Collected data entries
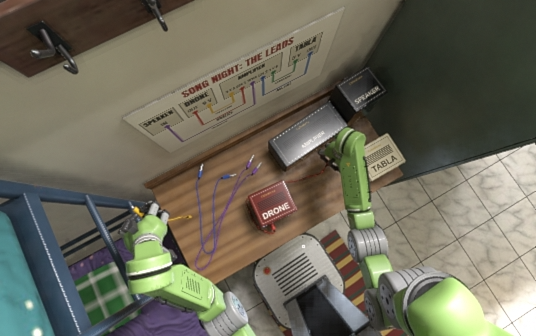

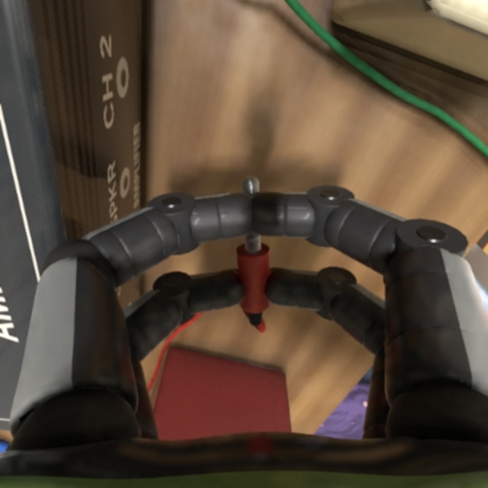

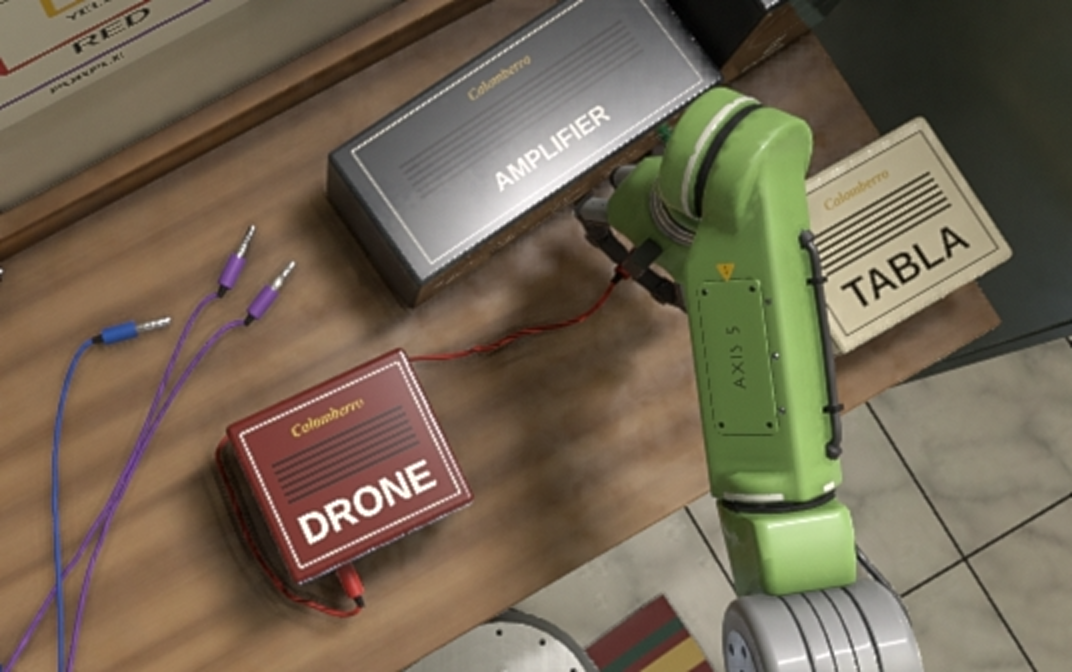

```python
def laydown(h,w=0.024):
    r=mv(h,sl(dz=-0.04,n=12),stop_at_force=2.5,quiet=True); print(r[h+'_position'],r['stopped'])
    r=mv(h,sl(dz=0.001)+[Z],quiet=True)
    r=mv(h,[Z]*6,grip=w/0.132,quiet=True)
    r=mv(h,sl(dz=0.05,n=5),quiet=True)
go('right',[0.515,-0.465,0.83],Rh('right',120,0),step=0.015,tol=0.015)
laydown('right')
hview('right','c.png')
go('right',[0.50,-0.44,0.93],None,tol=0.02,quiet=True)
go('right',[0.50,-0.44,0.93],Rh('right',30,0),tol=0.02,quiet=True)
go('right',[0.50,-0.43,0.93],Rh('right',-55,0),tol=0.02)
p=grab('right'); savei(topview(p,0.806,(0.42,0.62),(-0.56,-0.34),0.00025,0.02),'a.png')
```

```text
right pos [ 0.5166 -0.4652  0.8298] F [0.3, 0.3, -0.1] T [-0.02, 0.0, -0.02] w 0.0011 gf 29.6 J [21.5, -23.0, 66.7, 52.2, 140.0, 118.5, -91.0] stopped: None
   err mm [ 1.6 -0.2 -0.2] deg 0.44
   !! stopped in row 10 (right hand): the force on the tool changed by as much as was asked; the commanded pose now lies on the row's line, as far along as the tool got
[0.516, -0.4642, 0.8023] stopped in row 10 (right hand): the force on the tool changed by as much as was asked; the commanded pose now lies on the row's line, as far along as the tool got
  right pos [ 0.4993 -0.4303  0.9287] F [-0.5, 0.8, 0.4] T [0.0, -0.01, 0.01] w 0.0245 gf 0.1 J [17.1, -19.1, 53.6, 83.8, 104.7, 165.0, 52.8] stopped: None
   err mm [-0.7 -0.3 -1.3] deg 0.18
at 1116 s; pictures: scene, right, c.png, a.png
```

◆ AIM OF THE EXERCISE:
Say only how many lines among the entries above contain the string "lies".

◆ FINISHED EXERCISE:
2